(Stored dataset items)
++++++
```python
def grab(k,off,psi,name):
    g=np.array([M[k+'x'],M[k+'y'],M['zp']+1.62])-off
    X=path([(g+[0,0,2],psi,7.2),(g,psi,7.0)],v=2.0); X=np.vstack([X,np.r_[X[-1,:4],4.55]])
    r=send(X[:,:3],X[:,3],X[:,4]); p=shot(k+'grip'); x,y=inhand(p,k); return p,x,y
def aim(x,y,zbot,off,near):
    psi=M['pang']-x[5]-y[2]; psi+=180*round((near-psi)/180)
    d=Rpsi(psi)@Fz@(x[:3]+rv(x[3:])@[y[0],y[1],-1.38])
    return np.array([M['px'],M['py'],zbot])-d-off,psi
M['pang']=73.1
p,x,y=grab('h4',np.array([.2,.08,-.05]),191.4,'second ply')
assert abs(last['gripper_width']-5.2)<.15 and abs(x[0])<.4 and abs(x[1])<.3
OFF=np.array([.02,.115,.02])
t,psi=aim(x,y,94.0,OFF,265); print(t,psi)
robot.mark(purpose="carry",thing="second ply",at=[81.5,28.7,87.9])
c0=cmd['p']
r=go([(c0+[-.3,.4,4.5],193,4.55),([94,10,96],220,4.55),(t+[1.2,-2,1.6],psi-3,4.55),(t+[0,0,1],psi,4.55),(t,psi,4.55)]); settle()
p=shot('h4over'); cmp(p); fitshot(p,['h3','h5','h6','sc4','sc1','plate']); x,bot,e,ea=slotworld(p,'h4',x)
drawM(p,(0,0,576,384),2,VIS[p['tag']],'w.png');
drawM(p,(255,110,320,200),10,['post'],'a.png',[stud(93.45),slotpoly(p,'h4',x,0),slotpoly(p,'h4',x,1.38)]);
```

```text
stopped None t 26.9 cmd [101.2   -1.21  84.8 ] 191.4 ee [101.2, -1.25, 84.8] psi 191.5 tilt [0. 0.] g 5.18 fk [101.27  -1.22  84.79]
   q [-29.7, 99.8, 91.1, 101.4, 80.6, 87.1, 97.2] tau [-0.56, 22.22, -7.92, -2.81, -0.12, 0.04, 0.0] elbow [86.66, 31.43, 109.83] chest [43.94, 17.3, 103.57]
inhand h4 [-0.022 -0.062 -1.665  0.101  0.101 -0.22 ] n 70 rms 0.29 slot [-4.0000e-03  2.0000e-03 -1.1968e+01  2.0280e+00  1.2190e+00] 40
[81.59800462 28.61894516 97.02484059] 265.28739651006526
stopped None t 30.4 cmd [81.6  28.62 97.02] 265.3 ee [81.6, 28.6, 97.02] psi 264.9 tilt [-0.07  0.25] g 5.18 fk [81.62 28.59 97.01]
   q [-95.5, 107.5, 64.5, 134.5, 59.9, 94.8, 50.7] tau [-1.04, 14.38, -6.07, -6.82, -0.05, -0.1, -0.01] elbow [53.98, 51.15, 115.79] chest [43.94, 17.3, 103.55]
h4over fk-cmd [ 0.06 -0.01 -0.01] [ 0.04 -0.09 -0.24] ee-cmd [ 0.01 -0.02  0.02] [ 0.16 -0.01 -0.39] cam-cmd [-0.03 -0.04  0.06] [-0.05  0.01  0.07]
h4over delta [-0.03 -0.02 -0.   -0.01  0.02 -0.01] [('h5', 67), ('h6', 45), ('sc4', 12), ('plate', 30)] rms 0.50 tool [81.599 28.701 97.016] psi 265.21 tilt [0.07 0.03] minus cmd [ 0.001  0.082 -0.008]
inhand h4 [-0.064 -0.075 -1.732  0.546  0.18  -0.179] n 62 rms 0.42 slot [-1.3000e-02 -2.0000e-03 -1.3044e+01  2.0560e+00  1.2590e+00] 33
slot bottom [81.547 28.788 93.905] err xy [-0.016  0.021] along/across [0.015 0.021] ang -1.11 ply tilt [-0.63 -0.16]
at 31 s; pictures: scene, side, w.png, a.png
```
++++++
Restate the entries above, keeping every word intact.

```python
def grab(k,off,psi,name):
    g=np.array([M[k+'x'],M[k+'y'],M['zp']+1.62])-off
    X=path([(g+[0,0,2],psi,7.2),(g,psi,7.0)],v=2.0); X=np.vstack([X,np.r_[X[-1,:4],4.55]])
    r=send(X[:,:3],X[:,3],X[:,4]); p=shot(k+'grip'); x,y=inhand(p,k); return p,x,y
def aim(x,y,zbot,off,near):
    psi=M['pang']-x[5]-y[2]; psi+=180*round((near-psi)/180)
    d=Rpsi(psi)@Fz@(x[:3]+rv(x[3:])@[y[0],y[1],-1.38])
    return np.array([M['px'],M['py'],zbot])-d-off,psi
M['pang']=73.1
p,x,y=grab('h4',np.array([.2,.08,-.05]),191.4,'second ply')
assert abs(last['gripper_width']-5.2)<.15 and abs(x[0])<.4 and abs(x[1])<.3
OFF=np.array([.02,.115,.02])
t,psi=aim(x,y,94.0,OFF,265); print(t,psi)
robot.mark(purpose="carry",thing="second ply",at=[81.5,28.7,87.9])
c0=cmd['p']
r=go([(c0+[-.3,.4,4.5],193,4.55),([94,10,96],220,4.55),(t+[1.2,-2,1.6],psi-3,4.55),(t+[0,0,1],psi,4.55),(t,psi,4.55)]); settle()
p=shot('h4over'); cmp(p); fitshot(p,['h3','h5','h6','sc4','sc1','plate']); x,bot,e,ea=slotworld(p,'h4',x)
drawM(p,(0,0,576,384),2,VIS[p['tag']],'w.png');
drawM(p,(255,110,320,200),10,['post'],'a.png',[stud(93.45),slotpoly(p,'h4',x,0),slotpoly(p,'h4',x,1.38)]);
```

```text
stopped None t 26.9 cmd [101.2   -1.21  84.8 ] 191.4 ee [101.2, -1.25, 84.8] psi 191.5 tilt [0. 0.] g 5.18 fk [101.27  -1.22  84.79]
   q [-29.7, 99.8, 91.1, 101.4, 80.6, 87.1, 97.2] tau [-0.56, 22.22, -7.92, -2.81, -0.12, 0.04, 0.0] elbow [86.66, 31.43, 109.83] chest [43.94, 17.3, 103.57]
inhand h4 [-0.022 -0.062 -1.665  0.101  0.101 -0.22 ] n 70 rms 0.29 slot [-4.0000e-03  2.0000e-03 -1.1968e+01  2.0280e+00  1.2190e+00] 40
[81.59800462 28.61894516 97.02484059] 265.28739651006526
stopped None t 30.4 cmd [81.6  28.62 97.02] 265.3 ee [81.6, 28.6, 97.02] psi 264.9 tilt [-0.07  0.25] g 5.18 fk [81.62 28.59 97.01]
   q [-95.5, 107.5, 64.5, 134.5, 59.9, 94.8, 50.7] tau [-1.04, 14.38, -6.07, -6.82, -0.05, -0.1, -0.01] elbow [53.98, 51.15, 115.79] chest [43.94, 17.3, 103.55]
h4over fk-cmd [ 0.06 -0.01 -0.01] [ 0.04 -0.09 -0.24] ee-cmd [ 0.01 -0.02  0.02] [ 0.16 -0.01 -0.39] cam-cmd [-0.03 -0.04  0.06] [-0.05  0.01  0.07]
h4over delta [-0.03 -0.02 -0.   -0.01  0.02 -0.01] [('h5', 67), ('h6', 45), ('sc4', 12), ('plate', 30)] rms 0.50 tool [81.599 28.701 97.016] psi 265.21 tilt [0.07 0.03] minus cmd [ 0.001  0.082 -0.008]
inhand h4 [-0.064 -0.075 -1.732  0.546  0.18  -0.179] n 62 rms 0.42 slot [-1.3000e-02 -2.0000e-03 -1.3044e+01  2.0560e+00  1.2590e+00] 33
slot bottom [81.547 28.788 93.905] err xy [-0.016  0.021] along/across [0.015 0.021] ang -1.11 ply tilt [-0.63 -0.16]
at 31 s; pictures: scene, side, w.png, a.png
```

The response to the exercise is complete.